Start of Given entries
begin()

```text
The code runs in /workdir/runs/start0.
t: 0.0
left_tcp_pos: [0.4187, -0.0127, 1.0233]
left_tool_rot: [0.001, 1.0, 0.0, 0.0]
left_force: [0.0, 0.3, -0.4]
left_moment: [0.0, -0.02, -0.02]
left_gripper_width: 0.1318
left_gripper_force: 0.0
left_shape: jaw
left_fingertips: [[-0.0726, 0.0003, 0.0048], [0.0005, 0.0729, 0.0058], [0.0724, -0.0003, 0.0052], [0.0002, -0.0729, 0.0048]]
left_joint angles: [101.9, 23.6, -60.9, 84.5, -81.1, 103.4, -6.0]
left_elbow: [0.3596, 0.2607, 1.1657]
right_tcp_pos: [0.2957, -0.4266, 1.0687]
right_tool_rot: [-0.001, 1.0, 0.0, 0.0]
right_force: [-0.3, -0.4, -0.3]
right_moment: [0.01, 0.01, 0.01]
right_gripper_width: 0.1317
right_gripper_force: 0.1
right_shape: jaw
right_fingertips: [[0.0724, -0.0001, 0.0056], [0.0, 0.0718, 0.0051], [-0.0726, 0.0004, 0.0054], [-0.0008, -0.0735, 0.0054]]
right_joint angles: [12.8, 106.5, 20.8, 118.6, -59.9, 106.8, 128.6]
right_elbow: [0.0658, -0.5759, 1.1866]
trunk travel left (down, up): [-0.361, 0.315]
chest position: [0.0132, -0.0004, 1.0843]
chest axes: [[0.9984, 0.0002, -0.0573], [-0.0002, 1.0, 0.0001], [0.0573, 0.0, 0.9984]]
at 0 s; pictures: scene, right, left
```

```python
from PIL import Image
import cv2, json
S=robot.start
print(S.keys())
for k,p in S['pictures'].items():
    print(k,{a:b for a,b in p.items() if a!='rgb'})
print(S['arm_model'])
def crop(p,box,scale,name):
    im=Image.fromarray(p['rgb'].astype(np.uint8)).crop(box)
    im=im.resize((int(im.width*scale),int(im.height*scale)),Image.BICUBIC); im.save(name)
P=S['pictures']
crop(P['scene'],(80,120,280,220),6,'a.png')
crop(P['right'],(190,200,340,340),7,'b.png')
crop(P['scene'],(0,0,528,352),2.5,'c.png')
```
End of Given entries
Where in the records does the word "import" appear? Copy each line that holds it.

from PIL import Image
import cv2, json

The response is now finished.